There’s an enchanting idea in the concept of a cursed party: a male of Bene Gesserit training, an Imperial Doctor who failed the conditioning, a Twisted Mentat, a dishonourable Swordmaster. Perhaps there’s room for a party trying to make good on a past sin, perhaps they were destroyed through their use of atomics or lasgun/shields and were sheltered by a Great House (and the Bene Gesserit) to prevent the genetic line being totally destroyed.
The This then leads another enchanting idea for a campaign; re-establishing a lost house. Or changing the direction of a house whose character had been stained. I am reminded of “The Godfather Trilogy”. Led by a fanatical Bene Gesserit, a young House-heir is revealed and works to try and restore the honour, prestige and prosperity of their family; all the while developing the need to have revenge, while old enemies circle to finish the job they started.
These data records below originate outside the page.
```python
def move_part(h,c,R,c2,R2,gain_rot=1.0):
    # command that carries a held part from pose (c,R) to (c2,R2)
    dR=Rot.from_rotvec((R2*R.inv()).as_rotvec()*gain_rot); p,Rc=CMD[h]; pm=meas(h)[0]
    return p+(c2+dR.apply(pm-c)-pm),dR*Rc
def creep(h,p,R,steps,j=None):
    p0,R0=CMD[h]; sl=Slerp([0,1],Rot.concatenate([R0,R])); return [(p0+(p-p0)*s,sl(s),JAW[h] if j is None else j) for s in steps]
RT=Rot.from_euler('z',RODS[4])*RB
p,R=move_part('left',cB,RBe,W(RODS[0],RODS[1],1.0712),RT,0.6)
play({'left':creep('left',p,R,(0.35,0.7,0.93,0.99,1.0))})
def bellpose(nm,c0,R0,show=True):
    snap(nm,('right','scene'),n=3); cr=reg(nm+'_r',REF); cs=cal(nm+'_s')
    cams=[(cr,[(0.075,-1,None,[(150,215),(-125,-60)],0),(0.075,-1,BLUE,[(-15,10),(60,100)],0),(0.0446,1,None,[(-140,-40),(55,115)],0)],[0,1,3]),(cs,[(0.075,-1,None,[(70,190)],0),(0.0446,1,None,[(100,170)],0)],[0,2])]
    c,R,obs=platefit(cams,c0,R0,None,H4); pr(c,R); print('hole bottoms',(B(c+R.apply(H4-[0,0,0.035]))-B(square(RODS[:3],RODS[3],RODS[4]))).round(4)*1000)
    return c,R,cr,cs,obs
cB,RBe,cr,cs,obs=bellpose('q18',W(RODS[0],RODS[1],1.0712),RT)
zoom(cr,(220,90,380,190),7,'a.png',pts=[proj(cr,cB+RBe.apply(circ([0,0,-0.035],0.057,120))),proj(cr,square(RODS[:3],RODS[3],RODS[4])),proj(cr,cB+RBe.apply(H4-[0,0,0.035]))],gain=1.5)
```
Notes on Bene Gesserit Characters: many males in the books receive the benefits of Bene Gesserit training to some degree. Paul Atreides is just something unexpected.
Notes on Fremen Characters: The rule book says that Fremen do not leave Arrakis. What’s missed is that no-one really leaves Arrakis. The Spice is so addictive that few can afford to. As soon as you leave Arrakis, the spice hunger begins. The Dune Encyclopaedia states on page 15 that Fremen do leave Arrakis “to goggle at rivers, lakes, oceans and jungles and then to seek their reduplication on Dune”. No doubt they bring their own supplies.
There are also some big questions that might lead to epic plots that are separate from the Atreides storyline.
FTL COMMS
The fastest way of sending a communique seems to be to put it on a heighliner. There’s no FTL comms. Though I’d be surprised if the Spice prescience didn’t provide the Guild (and the Bene Gesserit) with communication abilities.
HEIGHLINERS PETIT
The heighliners are huge but how small can a fold ship actually be considering it needs the life support, folding machinery, conventional propulsion and either nab computer or space for a Navigator.
ALIEN LIFE
It’s clear from what I’ve read that the only alien life in the whole universe is the Sandworm. In Dune, Herbert mentions that Terran flora and fauna have established themselves on Arrakis. No mention of native species.
ORIGIN OF THE WORMS
Certainly not native to Arrakis, then where did they come from? And their whole biology is tied up with human biology – surely they must be an engineered species? Or else they evolved alongside us.
There’s certainly more but that’s a good start.